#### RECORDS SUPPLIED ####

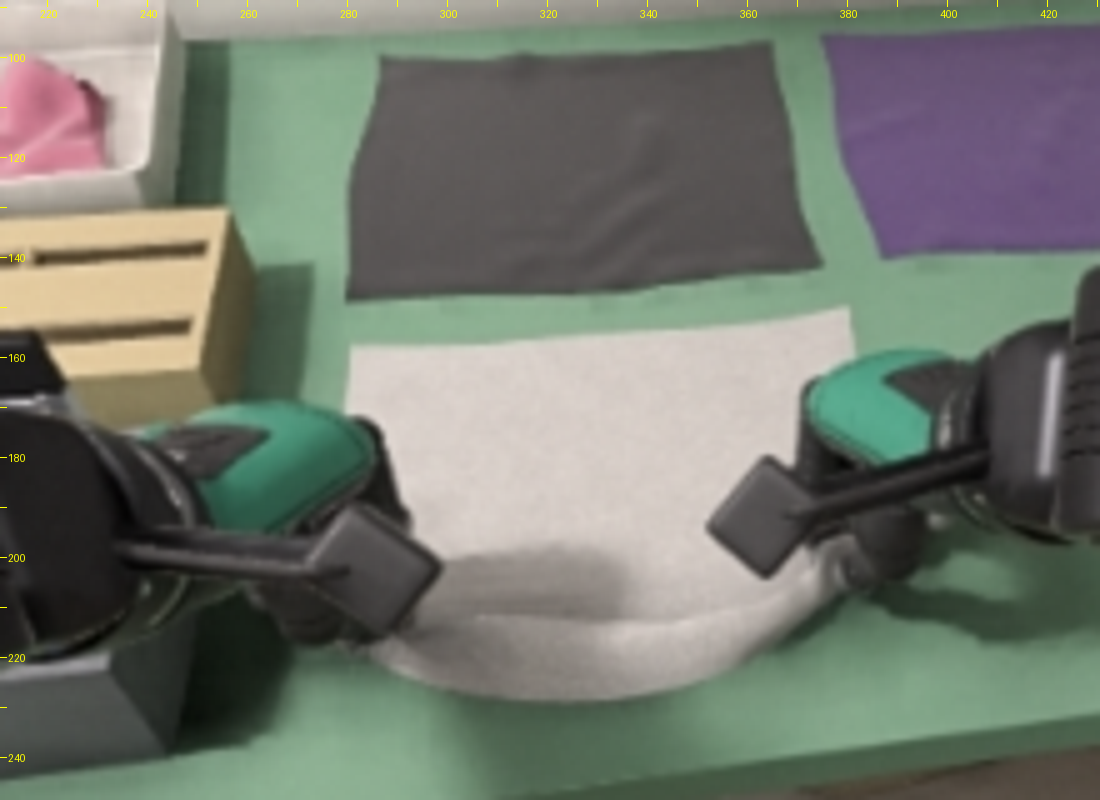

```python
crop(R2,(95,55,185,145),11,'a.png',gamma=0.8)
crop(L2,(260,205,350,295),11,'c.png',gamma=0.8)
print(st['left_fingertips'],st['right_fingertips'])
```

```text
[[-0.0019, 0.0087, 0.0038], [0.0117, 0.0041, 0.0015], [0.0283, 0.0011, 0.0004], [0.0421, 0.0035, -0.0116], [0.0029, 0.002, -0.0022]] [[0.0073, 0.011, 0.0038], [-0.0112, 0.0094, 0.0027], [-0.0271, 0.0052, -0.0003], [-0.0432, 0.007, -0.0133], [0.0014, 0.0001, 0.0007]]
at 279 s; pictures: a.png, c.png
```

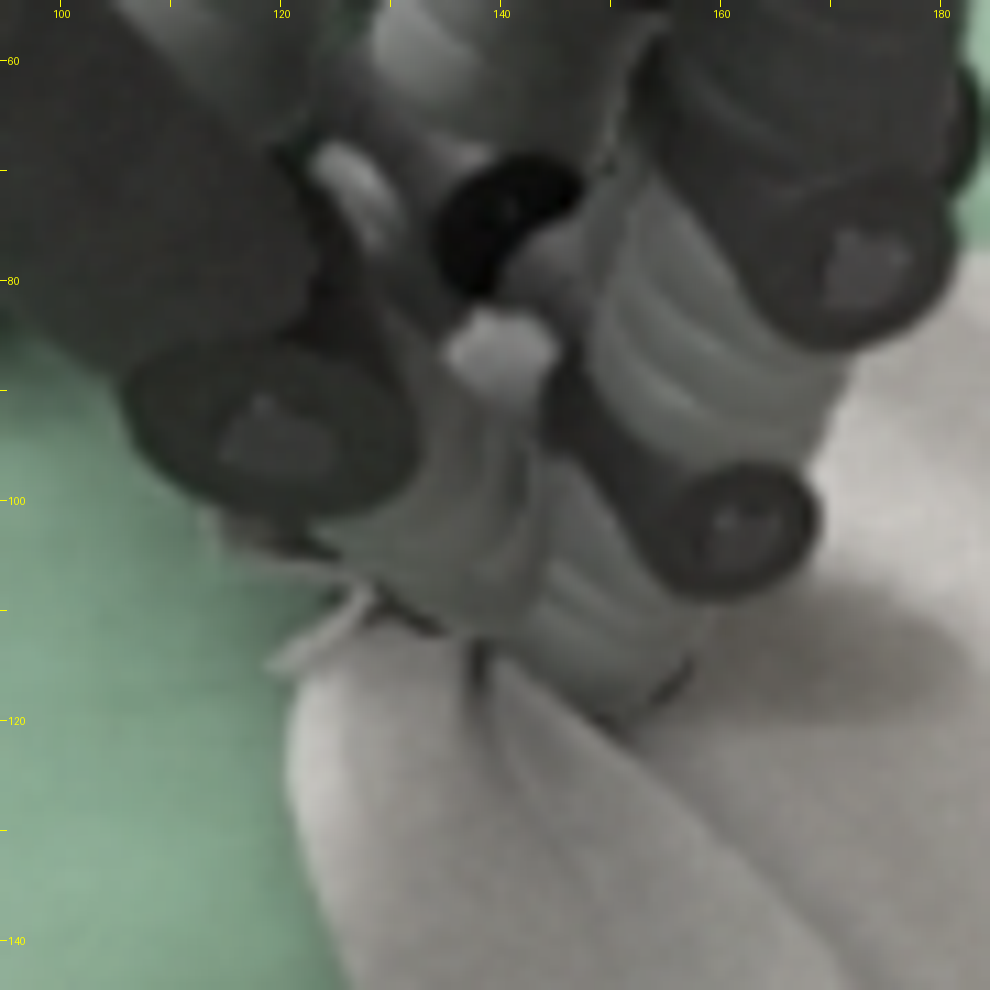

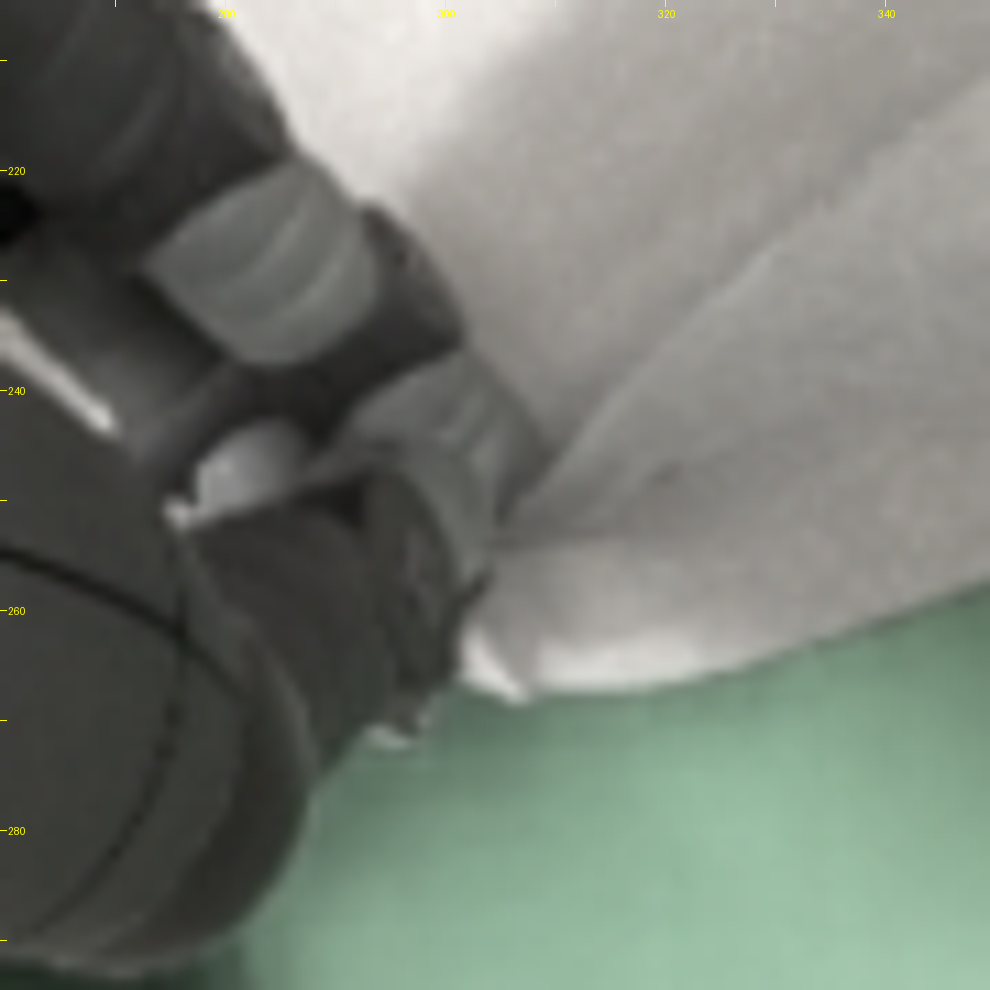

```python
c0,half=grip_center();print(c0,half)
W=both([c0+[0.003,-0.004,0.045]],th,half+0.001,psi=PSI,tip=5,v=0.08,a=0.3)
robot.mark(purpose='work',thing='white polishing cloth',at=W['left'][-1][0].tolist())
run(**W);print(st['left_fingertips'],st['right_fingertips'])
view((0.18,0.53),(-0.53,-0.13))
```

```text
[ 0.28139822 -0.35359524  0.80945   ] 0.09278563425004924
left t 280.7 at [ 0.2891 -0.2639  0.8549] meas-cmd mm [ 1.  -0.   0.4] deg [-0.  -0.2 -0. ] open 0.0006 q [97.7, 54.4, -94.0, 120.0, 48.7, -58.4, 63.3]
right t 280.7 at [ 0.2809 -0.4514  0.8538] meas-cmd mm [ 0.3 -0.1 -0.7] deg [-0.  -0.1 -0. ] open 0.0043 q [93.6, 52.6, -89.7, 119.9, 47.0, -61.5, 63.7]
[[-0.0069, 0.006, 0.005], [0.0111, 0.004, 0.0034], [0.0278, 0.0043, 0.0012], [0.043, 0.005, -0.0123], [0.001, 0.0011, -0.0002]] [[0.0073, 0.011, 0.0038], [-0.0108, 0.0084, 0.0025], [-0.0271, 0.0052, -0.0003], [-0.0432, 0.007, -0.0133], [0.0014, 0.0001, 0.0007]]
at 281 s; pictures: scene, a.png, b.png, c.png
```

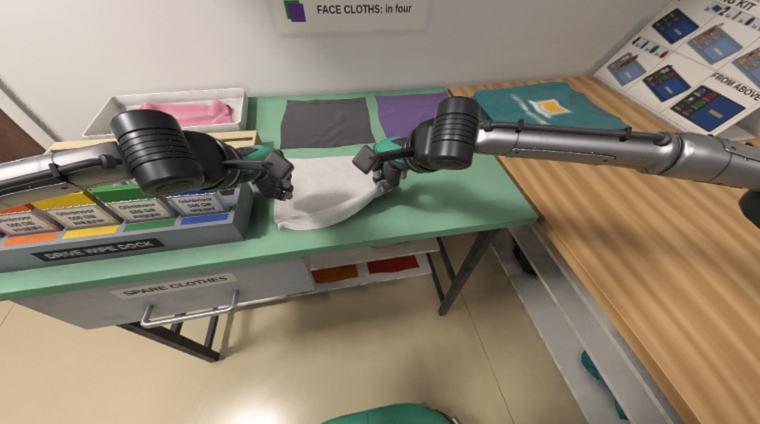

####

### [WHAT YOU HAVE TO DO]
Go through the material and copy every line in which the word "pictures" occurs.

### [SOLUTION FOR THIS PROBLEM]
at 279 s; pictures: a.png, c.png
at 281 s; pictures: scene, a.png, b.png, c.png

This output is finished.